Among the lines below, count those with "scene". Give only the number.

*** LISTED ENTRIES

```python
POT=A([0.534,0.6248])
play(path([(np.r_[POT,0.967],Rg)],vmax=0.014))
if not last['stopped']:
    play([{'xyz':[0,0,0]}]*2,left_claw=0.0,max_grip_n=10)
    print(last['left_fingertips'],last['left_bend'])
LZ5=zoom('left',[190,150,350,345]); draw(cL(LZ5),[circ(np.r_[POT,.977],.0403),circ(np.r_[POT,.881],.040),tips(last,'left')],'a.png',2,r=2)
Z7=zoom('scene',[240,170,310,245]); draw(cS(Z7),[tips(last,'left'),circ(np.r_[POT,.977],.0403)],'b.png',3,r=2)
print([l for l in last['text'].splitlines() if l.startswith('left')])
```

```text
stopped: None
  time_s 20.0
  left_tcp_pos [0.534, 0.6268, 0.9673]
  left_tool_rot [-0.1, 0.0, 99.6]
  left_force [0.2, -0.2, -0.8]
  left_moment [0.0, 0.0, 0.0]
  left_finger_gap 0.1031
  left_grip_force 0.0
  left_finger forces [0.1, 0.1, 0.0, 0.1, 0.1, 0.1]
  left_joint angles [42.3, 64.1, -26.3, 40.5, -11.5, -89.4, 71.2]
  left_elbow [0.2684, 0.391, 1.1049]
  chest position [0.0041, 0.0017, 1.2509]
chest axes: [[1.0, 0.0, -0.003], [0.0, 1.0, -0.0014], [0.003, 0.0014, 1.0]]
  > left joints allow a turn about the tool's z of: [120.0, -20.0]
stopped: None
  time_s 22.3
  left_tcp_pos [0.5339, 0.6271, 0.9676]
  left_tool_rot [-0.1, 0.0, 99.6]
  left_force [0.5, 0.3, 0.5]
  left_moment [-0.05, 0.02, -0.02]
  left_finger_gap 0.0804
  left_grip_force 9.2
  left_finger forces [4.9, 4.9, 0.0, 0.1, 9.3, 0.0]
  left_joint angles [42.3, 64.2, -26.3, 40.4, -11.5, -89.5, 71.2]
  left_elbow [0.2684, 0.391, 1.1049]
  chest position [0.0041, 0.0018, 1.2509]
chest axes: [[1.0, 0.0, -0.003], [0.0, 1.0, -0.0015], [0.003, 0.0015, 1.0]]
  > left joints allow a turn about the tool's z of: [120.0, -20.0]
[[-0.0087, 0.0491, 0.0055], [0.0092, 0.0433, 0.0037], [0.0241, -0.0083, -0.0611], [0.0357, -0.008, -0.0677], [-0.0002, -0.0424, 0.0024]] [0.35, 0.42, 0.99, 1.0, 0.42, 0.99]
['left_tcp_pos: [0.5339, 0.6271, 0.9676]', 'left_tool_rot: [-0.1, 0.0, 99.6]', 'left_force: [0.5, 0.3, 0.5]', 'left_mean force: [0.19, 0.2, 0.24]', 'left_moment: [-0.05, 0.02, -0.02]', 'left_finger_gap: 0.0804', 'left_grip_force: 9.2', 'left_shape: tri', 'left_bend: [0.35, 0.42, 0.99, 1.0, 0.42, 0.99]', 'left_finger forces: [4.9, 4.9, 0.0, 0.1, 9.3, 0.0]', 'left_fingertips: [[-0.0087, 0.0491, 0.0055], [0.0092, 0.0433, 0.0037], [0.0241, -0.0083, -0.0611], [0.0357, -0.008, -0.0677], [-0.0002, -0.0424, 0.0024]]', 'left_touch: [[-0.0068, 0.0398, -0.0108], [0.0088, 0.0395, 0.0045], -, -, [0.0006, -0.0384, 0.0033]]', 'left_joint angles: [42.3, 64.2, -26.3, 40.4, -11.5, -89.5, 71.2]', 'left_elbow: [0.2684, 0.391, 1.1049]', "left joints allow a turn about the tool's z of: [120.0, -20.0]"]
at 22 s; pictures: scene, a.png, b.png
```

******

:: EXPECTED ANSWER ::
2